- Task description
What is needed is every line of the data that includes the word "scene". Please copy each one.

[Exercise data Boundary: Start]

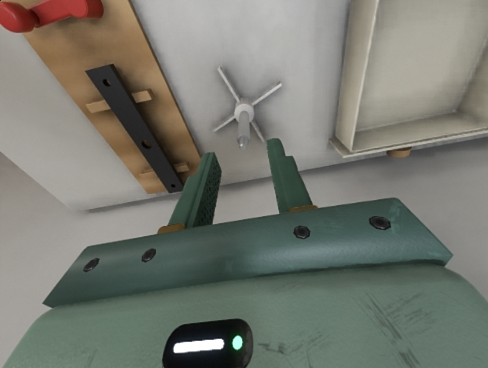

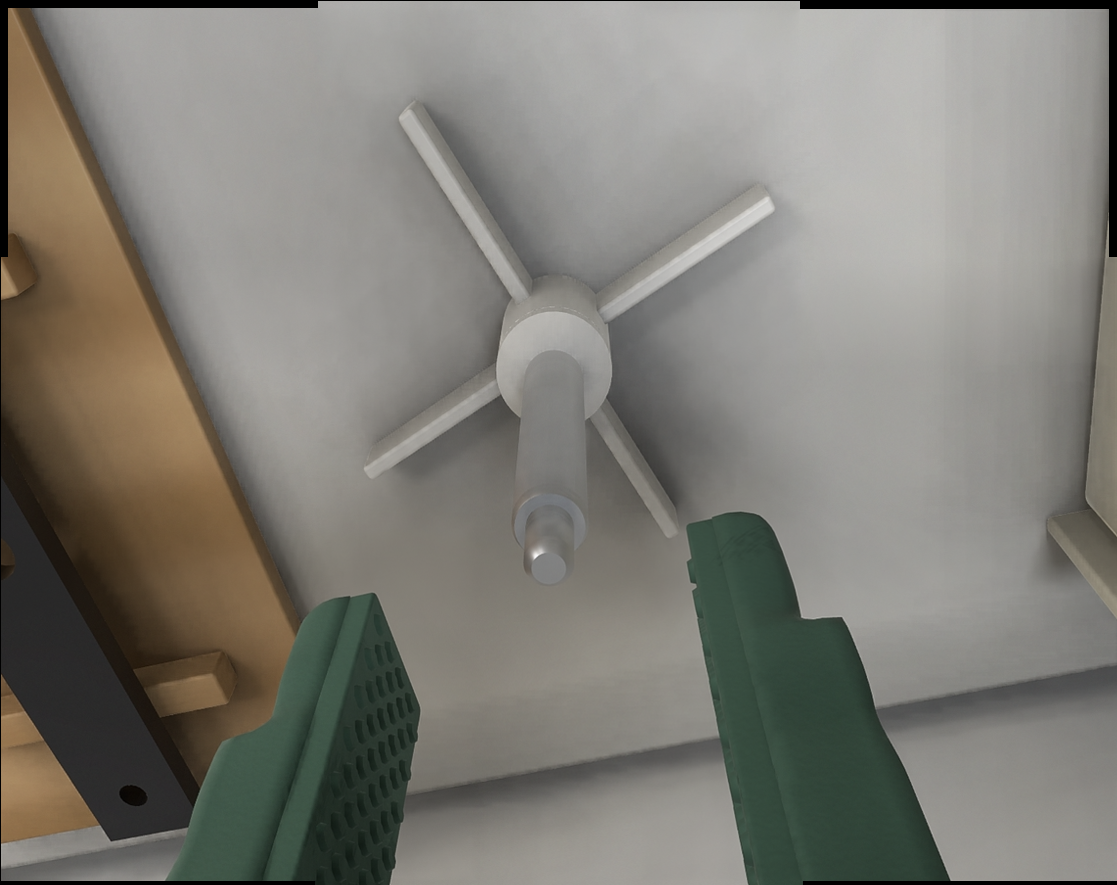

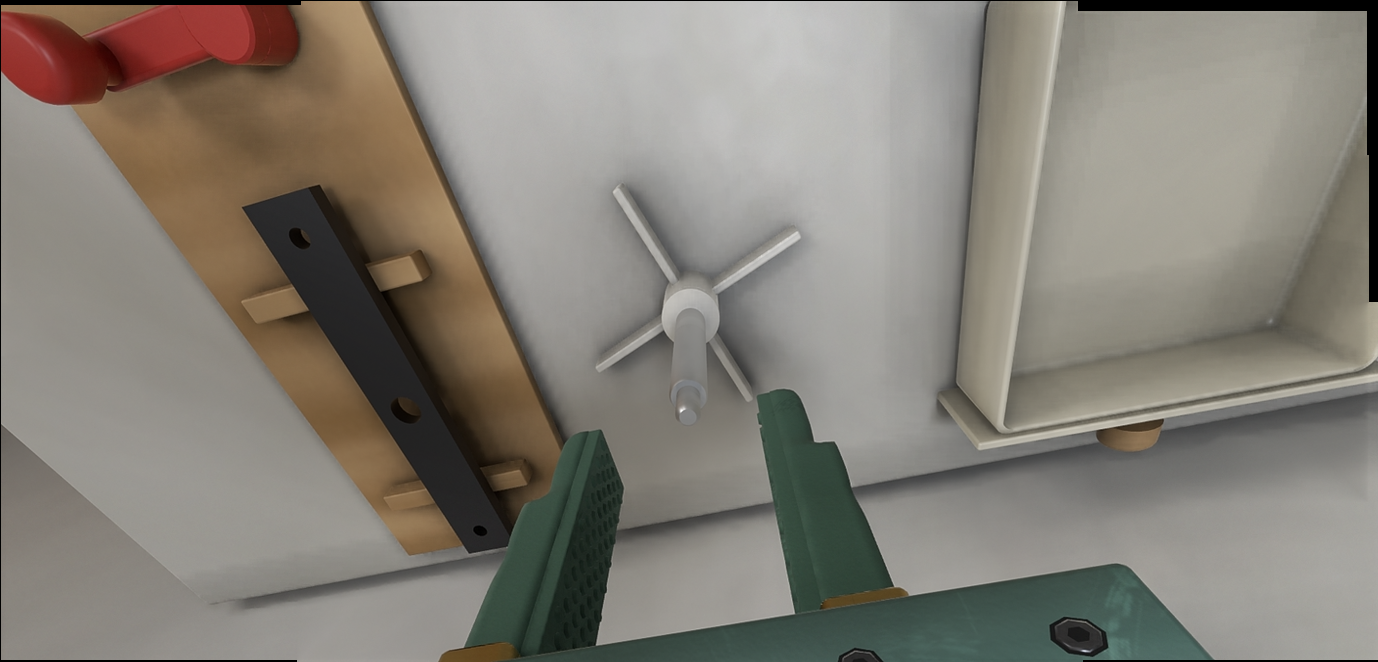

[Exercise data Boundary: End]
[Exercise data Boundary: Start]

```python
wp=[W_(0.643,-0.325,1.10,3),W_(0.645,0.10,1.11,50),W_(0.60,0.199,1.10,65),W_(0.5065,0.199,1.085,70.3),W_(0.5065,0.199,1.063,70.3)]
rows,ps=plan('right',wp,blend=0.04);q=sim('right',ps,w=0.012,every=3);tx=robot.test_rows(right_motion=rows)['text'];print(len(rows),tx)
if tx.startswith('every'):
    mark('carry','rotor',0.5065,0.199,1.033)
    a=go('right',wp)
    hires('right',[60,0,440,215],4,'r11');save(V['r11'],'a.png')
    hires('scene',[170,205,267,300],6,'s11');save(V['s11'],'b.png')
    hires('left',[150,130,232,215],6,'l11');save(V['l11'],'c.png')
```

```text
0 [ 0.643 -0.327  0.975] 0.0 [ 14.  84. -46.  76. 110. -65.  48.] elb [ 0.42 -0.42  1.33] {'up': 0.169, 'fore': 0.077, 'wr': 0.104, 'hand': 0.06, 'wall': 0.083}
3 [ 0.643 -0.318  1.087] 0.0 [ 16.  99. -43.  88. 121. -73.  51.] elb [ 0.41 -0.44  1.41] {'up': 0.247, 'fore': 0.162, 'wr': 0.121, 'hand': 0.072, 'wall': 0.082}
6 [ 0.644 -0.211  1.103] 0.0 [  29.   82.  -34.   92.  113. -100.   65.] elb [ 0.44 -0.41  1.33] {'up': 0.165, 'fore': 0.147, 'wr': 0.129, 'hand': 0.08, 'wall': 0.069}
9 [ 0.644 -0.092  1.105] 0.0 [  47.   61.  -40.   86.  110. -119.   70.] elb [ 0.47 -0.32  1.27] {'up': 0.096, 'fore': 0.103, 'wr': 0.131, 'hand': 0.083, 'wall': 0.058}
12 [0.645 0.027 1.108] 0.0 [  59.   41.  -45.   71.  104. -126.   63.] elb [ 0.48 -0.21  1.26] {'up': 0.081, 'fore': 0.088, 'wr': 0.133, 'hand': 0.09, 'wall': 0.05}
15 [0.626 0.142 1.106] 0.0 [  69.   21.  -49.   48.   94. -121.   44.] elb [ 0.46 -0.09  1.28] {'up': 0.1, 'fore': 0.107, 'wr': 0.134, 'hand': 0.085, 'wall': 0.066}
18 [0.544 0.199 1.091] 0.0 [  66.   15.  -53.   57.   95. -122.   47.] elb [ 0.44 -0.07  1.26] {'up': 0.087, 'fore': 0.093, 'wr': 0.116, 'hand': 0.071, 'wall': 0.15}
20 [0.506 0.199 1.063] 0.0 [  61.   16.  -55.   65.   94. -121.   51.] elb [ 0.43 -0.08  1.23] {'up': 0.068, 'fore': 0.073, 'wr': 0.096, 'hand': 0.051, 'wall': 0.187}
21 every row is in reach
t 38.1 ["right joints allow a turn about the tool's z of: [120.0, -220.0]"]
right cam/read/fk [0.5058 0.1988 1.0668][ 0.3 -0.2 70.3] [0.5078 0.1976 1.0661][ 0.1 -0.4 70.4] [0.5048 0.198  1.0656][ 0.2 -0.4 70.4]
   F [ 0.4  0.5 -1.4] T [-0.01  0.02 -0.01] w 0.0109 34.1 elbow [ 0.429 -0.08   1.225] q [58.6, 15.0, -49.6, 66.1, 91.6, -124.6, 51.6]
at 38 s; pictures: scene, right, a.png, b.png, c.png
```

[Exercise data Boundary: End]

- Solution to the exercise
    hires('scene',[170,205,267,300],6,'s11');save(V['s11'],'b.png')
at 38 s; pictures: scene, right, a.png, b.png, c.png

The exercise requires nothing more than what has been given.